Clara (Michele Lemberg, l) dances with the Nutcracker Prince

(Costa Mesa, CA) December, 2014 – Pyotr Ilyich Tchaikovsky will be making his presence the next few months in Orange County, specifically, all three of his legendary ballets. The Segerstrom Center for the Arts will present “Sleeping Beauty” in March 2015, while at the same time, the Irvine Barclay Theatre (IBT) will feature the Festival Ballet Theatre’s production of “Swan Lake.” However, both prestigious artistic giants have already begun this “Orange County Tour of Tchaikovsky” with his festive “The Nutcracker” during this 2014 Christmas holiday season. And the results are nothing more than magical. Courtesy of the Festival Ballet Theatre’s artistry, this classic brings an enchanting evening to the Irvine Barclay Theatre.
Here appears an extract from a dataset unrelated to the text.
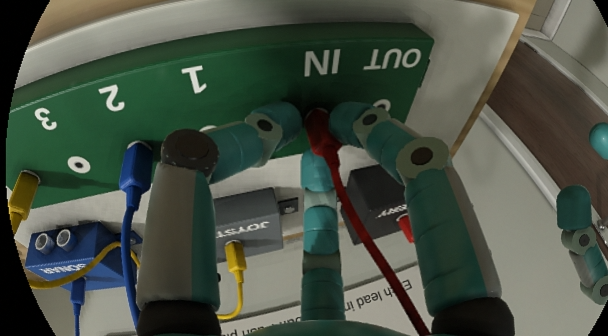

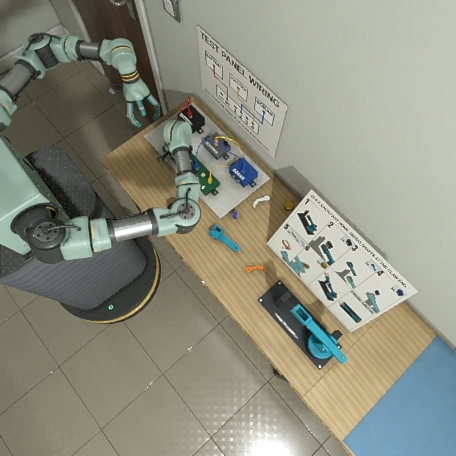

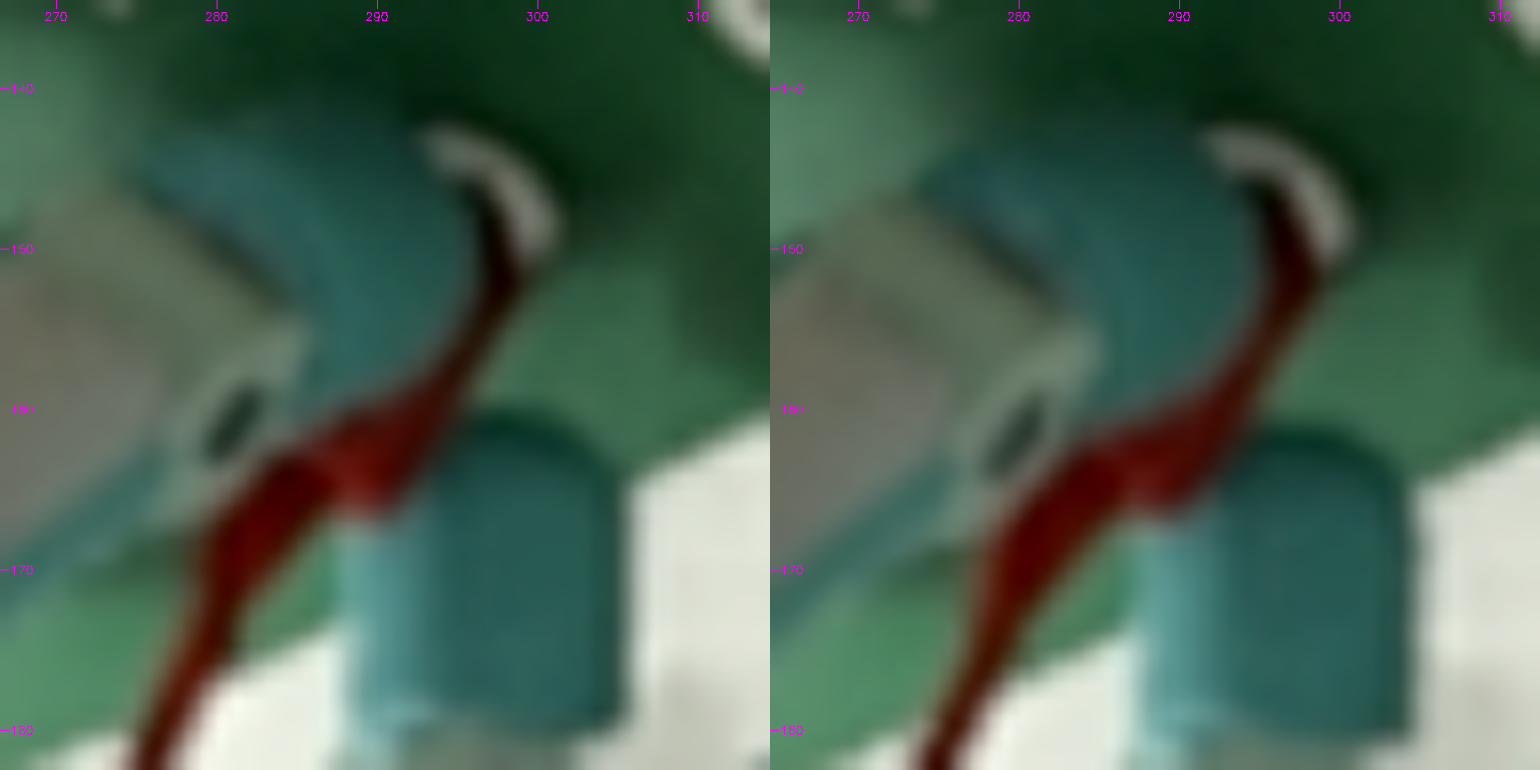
The Stahlbaum Family watch a harlequinette come to life

All is joyous at the home of Dr. and Mrs. Stahlbaum (a regal Asker Kettebekov and Willa Bouwens-Killeen) as their family and friends celebrate Christmas under a gigantic decorated tree. Gifts are about to be handed out until the clock strikes eight and a mysterious old man arrives: it is Dr. Drosselmeyer (a patriarchal Chuck Johnston), a toymaker, magician and godfather to Clara (Michelle Lemberg), the Stahlbaum’s daughter. The wise man hands out his gifts to all of the children; three of those gifts are life-sized dolls that come to life: a toy soldier (a disciplined Yuki Tamura), a harlequinette (an elegant Megan Yamashita) and a porcelain doll (a passionate Sydney Danci). But Clara receives nothing until the kind doctor gives her an exquisite nutcracker toy soldier. She loves and cherishes it until her spoiled brother Fritz (a wonderfully bratty David Thompson) breaks it in half, leaving Clara in a state of sorrow. But Drosselmeyer repairs the gift, sets it at the tree and all the kids are sent to bed. But when Clara wakes up to see her nutcracker toy soldier, she enters a magical world where to soldier becomes a prince (Alec Guthrie), leading an army against a swarm of giant mice, led by a diabolical mouse king (an impressively powerful Guzman Rosado, who also does a fine job as the leader of the Chinese Pas de Deux during the kingdom scenes).  After the mouse king is defeated, the Nutcracker Prince takes Clara to his kingdom, where she meets his queen and king: the Sugar Plum Fairy (Carla Korbes) and the Cavalier (Fabrice Calmels), where they dazzle their guest with visions of magical sweets in their kingdom, resulting in an amazing fairy tale ending for the little girl.

 

Dr. Drosselmeyer (Chuck Johnston) gives Clara (Michelle Lemberg) a toy nutcracker prince doll

There is a certain type of intimacy about the IBT stage with regard to this ballet where it’s big enough to capture all the action of both the spectacular sets (courtesy of an imaginative vision by scenic and costume designers Simon Pastukh and Galina Solovyeva) and Director Salwa Rizkalla’s fantastically fluidic choreography, but the stage also seems “compact” where the theatre-loving patrons will not miss anything during the performance. The stage doesn’t overwhelm the company and vice versa. The artistic marriage between IBT and Rizkalla’s talented Southern California-based ballet company is a wonderful union, a creative partnership that will flourish in future collaborations.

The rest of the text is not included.